Image is my own / All rights reserved

Like the daffodils that optimistically start sprouting in my garden in January, year after year I make the mistake of thinking winter will end sooner than it really does. In my mind, Edinburgh in February is a smooth and increasingly salubrious downward slope into the warm and sunny days of spring; in reality, it inevitably remains a frozen hellscape whose lingering grimness makes it seem worse at times than any other part of winter. 

For this reason, I’m hanging on tightly to my winter duds for a few weeks yet. It isn’t just a question of practicality, though. This winter I found a cosy coat rotation I liked so much that I’m reluctant to pack them away at the end of the season. It comprises a tweed Balmacaan I got last winter, a vintage loden coat I bought back in college, and one of my most recent wardrobe additions in the form of an old clasp-closure fireman’s coat.

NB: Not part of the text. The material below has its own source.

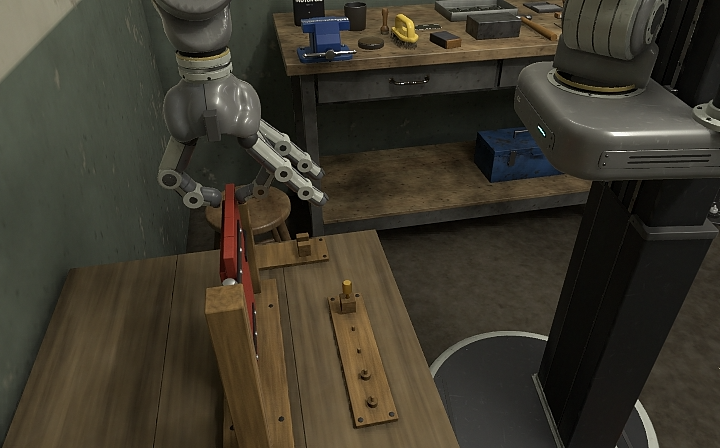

I found it at a local thrift store back during the height of summer only to sit around counting the days until it finally got cold enough to wear it. The jacket consists of a thermal liner combined with a worn red canvas exterior plus a tan corduroy collar and matching leather trimming at the arms. I bought it for a song, although based on its embroidered label it was once a bespoke commission by Fay. 

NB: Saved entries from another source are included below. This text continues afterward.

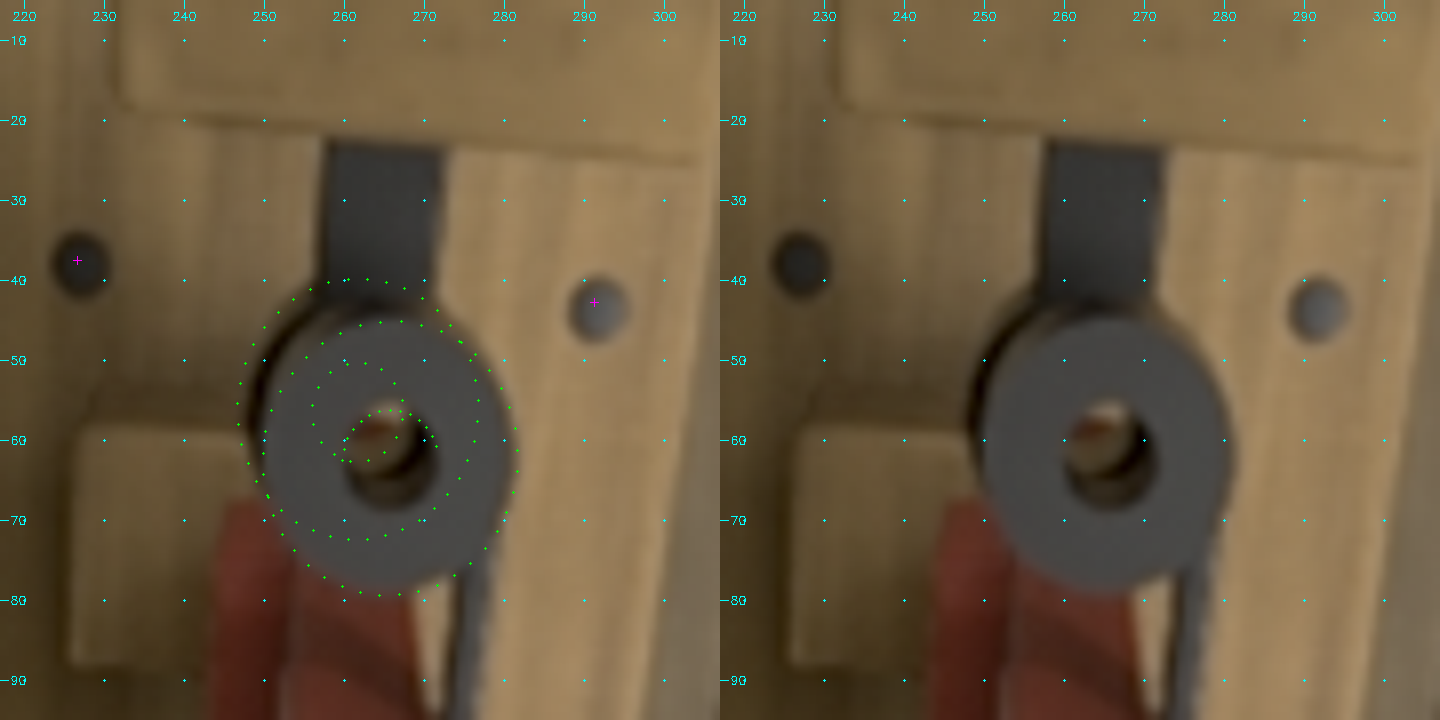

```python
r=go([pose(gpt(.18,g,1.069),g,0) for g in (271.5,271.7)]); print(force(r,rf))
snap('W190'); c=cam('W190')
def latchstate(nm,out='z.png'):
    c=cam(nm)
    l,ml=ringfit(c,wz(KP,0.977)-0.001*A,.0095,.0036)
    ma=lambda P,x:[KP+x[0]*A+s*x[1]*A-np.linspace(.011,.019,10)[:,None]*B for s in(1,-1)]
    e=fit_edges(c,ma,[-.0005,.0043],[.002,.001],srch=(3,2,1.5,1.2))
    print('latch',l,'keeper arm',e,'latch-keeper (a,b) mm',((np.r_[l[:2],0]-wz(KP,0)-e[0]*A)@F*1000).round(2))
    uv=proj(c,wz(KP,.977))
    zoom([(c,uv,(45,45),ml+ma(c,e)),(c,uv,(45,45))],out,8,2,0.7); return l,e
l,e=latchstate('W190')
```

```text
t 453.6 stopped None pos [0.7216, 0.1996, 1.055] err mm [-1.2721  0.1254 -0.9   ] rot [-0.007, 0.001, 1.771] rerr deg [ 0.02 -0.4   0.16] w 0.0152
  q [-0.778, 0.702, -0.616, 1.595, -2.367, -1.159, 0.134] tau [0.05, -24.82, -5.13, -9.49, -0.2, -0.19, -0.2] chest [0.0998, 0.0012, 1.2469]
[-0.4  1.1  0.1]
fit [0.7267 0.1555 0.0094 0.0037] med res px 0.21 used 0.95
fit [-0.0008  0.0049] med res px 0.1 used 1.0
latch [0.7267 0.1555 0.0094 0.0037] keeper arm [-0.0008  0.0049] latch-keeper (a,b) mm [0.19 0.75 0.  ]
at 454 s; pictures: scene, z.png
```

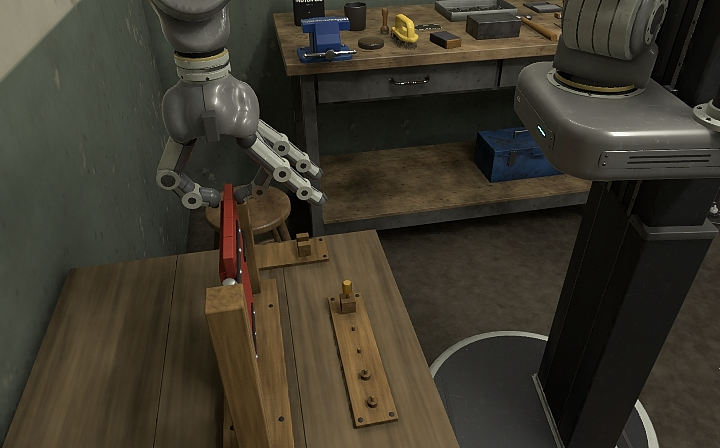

Image is my own / All rights reserved

If you’re already a fan of this style of coat — variously called fireman jackets, bunker or turnout coats, hook jackets, clasp-closure coats, or some similar iteration — you’ll likely have come across the name Fay before. This hardy design has been used by firemen for more than a century and brands including Polo and Engineered Garments have created their own versions of it over the years, but Fay is perhaps the name most widely associated with the style in fashion circles. 

The brand dates to the 1960s when a small concern based out of Maine created a jacket with four metal-plated hooks that proved popular among local fishermen and firefighters. The business was taken over in the 1980s by Diego and Andrea Della Valle who transformed it from a producer of technical garments in New England to one making workwear-inspired gear for Italian urbanites. The four-hook coat became known as the ‘4 Ganci’ (‘gancio’ being the Italian for ‘hook’) and it remains Fay’s flagship product today. 

Owing to its robust design and distinctive look, the jacket has gained a cult following the world over, meaning you may have seen a 4 Ganci or similarly-styled fireman jacket being worn by some of your favourite menswear mavens, including old-school icons like Steve McQueen (he did play a firefighter in The Towering Inferno, after all) and contemporary figures like Mark Large, Tony Sylvester, and Alessandro Squarzi, the latter of whom has been heading up Fay Archive since 2019 and in doing so has done much to reinvigorate an appetite for the 4 Ganci with a range of classically-inspired modern incarnations. 

Three firemen in hook jackets from 1910
Image credit: City of Toronto Archives / Public domain

My own hook coat has already seen several decades of wear, though it continues to be unfailingly warm, weather-resistant, and bursting with character. In fact, there’s no question that I get more of a kick out of it for being an already beat-up coat. I’m reminded of Aaron Levine talking to Put This On about buying a Ralph Lauren Purple Label topcoat made on Savile Row that would originally have cost $10 000 for a just few hundred bucks on eBay: 

‘[I]t was pristine when it arrived to me because the person who bought it — someone who probably bought it decades ago — may have thought, “I can’t wear this $10,000 coat.” So the coat sits in their closet for years until they decide to do a cleanout. At that point, it winds up on my eBay search, and I get a chance to buy it. Now I get to wear the hell out of it because I only spent $300 on this.’

While my coat is worth considerably less and definitely saw a lot of use in its day, I felt a similar sense of liberation in finding a garment that would likely have cost me well over £1 000 new only to wear it with reckless abandon in the knowledge that it set me back just a few quid. And I plan to wear it every chance I get while the weather still remains cold enough to do so, only to hang it up in the back of my closet and start counting the days again until I can clip those hooks into place and put a few more scuffs on its well-worn canvas.